Significant Haematogone Proliferation Mimicking Relapse in Acute Lymphoblastic Leukaemia on Therapy

Haematogones are benign B lymphoid precursors which may mimic neoplastic lymphoblasts and pose diagnostic difficulty especially when the percentage of haematogones exceeds 10% in the bone marrow. Flow cytometric analysis with combination of CD19/CD10/CD20/CD34/CD38/CD58 can be used to differentiate the two depending upon the difference in the fluorescence intensity between blasts and haematogones. We hereby present a case of Common Acute Lymphoblastic Leukaemia Associated Antigen (CALLA) positive Acute Lymphoblastic Leukaemia (ALL), in which patient presented with haematogone proliferation in bone marrow after 6 months of chemotherapy mimicking relapse. The distinction was made on flow cytometric immunophenotyping by using optimal antibody combination. Distinction of benign haematogones from neoplastic lymphoblasts is essential for disease management in cases of post chemotherapy or post marrow transplant, especially in patients of ALL. Flow cytometric immunophenotyping is reliable to distinguish haematogones from residual lymphoblasts in almost all cases when optimal antibody combinations are used.
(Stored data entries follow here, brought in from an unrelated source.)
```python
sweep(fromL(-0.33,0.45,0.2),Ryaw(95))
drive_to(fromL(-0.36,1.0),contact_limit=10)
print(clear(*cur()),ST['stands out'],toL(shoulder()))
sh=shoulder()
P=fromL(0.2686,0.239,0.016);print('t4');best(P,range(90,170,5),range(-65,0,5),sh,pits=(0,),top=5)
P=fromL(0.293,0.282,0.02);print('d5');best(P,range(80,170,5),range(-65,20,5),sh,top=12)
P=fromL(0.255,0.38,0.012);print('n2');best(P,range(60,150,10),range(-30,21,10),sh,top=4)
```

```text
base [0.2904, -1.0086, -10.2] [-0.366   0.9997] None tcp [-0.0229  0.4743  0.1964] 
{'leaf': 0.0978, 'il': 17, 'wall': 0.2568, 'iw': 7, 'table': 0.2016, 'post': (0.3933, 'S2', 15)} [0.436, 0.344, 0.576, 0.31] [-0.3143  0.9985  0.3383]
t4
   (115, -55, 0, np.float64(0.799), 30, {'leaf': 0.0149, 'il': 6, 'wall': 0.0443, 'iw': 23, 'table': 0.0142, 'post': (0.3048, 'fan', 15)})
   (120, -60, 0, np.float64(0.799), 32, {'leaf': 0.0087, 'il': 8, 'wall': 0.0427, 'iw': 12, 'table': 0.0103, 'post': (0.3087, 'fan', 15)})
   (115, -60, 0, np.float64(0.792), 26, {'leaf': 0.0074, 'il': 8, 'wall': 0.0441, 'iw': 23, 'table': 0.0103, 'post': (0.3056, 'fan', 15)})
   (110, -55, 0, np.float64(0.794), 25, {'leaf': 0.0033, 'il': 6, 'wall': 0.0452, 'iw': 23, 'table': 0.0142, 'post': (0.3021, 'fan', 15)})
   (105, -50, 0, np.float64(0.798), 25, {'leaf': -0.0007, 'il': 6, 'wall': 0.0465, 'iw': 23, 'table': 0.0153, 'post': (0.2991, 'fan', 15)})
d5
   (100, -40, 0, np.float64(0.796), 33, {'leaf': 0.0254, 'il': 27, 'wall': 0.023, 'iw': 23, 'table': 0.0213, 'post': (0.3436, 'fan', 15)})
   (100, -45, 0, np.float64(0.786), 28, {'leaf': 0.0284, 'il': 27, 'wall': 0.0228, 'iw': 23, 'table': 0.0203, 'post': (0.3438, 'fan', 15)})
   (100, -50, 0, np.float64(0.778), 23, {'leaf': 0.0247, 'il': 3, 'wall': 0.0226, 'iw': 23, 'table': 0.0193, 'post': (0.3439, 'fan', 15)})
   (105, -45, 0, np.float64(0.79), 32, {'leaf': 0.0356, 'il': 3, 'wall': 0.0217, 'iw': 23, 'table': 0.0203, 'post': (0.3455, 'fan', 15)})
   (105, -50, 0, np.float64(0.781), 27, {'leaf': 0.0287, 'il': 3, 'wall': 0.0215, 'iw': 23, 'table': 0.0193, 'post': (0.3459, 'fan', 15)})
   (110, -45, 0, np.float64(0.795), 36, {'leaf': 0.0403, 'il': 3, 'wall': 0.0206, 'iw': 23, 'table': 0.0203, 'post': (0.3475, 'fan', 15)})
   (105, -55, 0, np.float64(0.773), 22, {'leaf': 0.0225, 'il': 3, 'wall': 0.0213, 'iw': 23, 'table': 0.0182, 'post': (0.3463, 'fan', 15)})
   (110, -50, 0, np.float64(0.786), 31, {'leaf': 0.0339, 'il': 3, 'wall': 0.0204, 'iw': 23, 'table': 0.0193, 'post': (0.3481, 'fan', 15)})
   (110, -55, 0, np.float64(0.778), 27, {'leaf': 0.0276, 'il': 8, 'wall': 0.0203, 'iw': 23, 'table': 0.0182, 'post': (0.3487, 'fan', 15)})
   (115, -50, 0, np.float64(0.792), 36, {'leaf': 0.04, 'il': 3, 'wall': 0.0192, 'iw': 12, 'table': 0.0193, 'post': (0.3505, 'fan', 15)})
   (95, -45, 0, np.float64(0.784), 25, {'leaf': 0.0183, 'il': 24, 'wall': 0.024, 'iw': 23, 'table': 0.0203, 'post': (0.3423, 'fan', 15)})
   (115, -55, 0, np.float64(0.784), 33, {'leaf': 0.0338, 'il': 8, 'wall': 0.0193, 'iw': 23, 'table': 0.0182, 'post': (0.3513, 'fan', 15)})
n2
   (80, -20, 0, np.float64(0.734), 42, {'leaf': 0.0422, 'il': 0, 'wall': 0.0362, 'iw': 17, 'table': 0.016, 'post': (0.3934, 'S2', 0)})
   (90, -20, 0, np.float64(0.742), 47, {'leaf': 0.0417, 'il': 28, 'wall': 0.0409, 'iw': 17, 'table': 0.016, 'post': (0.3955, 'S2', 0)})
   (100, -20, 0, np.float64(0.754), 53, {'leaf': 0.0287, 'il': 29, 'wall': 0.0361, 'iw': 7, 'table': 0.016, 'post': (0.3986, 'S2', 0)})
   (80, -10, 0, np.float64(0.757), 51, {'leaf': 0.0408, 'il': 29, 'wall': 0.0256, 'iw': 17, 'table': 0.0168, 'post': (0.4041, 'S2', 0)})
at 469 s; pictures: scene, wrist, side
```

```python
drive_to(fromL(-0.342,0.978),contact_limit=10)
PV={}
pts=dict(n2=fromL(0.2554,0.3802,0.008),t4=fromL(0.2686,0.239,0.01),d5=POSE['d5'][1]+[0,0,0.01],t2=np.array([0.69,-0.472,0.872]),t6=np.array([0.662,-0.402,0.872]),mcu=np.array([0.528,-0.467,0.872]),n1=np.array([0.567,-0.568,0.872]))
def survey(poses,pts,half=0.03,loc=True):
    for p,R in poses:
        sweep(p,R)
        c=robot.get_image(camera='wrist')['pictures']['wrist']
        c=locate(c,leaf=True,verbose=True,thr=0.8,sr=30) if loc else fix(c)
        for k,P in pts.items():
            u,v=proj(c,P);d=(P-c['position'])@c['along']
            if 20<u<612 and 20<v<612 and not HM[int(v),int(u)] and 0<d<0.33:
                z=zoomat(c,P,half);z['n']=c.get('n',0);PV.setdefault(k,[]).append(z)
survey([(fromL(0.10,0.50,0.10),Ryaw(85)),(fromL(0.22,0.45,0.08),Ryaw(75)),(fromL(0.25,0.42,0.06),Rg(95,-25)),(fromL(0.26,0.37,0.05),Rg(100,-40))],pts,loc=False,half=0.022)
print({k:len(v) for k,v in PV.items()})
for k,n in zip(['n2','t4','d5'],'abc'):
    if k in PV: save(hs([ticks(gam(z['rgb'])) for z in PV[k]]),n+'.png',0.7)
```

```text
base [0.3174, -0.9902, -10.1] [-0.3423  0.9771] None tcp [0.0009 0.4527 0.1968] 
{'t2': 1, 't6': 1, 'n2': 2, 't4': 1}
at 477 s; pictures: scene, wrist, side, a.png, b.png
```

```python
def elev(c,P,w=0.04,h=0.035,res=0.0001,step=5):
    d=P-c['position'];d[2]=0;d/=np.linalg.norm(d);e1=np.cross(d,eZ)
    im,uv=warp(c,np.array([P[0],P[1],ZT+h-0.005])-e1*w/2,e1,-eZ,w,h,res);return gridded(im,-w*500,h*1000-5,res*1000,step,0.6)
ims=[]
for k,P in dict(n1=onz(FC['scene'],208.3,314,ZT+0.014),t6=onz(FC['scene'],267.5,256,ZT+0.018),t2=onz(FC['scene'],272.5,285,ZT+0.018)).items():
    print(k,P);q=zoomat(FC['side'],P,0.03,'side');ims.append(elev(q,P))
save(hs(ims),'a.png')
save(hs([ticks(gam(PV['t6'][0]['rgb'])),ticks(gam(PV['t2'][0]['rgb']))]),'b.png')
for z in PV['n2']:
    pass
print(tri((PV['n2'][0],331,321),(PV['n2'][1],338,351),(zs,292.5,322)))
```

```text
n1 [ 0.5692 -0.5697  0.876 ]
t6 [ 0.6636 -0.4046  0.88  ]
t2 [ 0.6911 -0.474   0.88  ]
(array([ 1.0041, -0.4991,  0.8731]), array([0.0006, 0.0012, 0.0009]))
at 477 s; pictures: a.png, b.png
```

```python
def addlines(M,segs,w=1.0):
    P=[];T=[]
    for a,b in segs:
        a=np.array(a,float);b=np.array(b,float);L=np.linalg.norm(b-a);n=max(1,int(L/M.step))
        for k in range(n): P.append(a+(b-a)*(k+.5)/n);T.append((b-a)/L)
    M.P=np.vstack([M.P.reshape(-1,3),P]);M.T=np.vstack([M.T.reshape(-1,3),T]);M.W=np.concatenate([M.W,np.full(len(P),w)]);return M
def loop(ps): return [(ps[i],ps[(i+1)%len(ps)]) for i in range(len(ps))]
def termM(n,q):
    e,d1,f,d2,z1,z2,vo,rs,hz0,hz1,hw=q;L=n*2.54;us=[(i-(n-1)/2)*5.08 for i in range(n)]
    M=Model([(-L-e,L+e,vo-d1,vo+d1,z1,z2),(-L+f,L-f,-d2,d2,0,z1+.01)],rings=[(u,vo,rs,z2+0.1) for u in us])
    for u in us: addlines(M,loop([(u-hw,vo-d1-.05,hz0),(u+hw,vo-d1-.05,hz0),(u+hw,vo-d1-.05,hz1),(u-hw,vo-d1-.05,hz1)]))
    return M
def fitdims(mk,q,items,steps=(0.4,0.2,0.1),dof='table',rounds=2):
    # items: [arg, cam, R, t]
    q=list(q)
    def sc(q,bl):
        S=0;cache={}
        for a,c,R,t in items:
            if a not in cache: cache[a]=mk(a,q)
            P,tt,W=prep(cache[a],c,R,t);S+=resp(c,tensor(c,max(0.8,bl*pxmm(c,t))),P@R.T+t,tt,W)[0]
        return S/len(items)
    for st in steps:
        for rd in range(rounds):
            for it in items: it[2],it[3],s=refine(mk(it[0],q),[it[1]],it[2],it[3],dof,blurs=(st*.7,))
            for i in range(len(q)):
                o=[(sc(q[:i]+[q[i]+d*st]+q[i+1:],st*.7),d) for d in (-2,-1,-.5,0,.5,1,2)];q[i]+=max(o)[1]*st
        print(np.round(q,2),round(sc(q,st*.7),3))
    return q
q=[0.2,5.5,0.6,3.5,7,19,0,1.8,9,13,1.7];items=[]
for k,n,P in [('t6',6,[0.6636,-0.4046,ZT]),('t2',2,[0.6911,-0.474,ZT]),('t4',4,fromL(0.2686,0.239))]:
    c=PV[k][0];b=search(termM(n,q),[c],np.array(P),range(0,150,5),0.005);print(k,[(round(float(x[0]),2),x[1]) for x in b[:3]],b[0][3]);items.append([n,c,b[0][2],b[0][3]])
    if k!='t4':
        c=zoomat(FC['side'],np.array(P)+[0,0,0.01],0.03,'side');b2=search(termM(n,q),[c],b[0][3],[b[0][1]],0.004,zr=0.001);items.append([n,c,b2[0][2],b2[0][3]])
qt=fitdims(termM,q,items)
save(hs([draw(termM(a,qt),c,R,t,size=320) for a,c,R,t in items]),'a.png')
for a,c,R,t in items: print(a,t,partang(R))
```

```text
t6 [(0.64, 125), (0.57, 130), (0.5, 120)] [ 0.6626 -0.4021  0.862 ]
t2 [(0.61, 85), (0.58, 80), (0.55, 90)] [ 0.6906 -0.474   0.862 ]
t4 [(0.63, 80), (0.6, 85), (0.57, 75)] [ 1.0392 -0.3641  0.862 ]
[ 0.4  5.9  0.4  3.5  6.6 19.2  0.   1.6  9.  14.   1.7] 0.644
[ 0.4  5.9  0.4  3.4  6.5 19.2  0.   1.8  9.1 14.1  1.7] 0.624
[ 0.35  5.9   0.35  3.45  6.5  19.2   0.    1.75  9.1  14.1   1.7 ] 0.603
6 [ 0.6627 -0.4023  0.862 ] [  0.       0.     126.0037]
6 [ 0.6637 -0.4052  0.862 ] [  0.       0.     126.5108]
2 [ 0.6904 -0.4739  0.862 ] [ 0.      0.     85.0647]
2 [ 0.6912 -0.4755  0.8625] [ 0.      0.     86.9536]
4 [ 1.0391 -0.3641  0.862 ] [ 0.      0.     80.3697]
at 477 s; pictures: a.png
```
A three year-old female child presented with abdominal pain and cervical lymphadenopathy for 15 days. Peripheral blood smear showed 45% blasts which were large having high nucleo-cytoplasmic ratio, scanty basophilic cytoplasm, 1-2 inconspicuous nucleoli and few with nuclear indentation. Bone marrow aspirate revealed near total replacement by blasts (92%) [Table/Fig-1a] which were Myeloperoxidase (MPO) negative. On flow cytometric analysis [Table/Fig-2a], the blasts were positive for CD10, CD19, CD22, CD33, CD34, CD58, cCD79a, HLA-DR and negative for cCD3, CD4, CD5, CD7, CD8, CD13, CD14, CD20, CD56, CD64, CD71, CD99 and MPO. A diagnosis of Common Acute Lymphoblastic Leukaemia Associated Antigen (CALLA) positive Precursor B ALL with aberrant expression of myeloid markers (CD33) was given. Leukaemia genetic profile revealed t(12;21) (p33;q22); ETV6-RUNX1 (TEL-AML1) positivity. She was started on chemotherapy (BFM IC 2002 protocol). Bone marrow evaluation was done after one month for remission status which revealed 4% blasts and the biopsy showed normal haematopoietic elements with few small clusters of blasts. Flow cytometric evaluation for Minimal Residual Disease (MRD) was done which revealed 4% events corresponding to the blast gate defined as CD19-CD10-CD34-CD58 co-expression [Table/Fig-3]. Thus a diagnosis of B-ALL MRD positive (4%) was given.

[Table/Fig-1]:

Comparison of the morphology of diagnostic lymphoblasts (a) and hematogones (b) in bone marrow smears (100X, Leishman and Giemsa stain).

[Table/Fig-2]:

(a) Comparison of immunophenotyping of diagnostic lymphoblasts; (b) Hematogones.

[Table/Fig-3]:

(a) BM aspirate showing hematopoetic cells of all series along with few residual blast; (b) BM biopsy showing few blasts; (c) MRD analysis showing CD19-CD10-CD34-CD58 co-expressing residual blasts corresponding to diagnostic phenotype.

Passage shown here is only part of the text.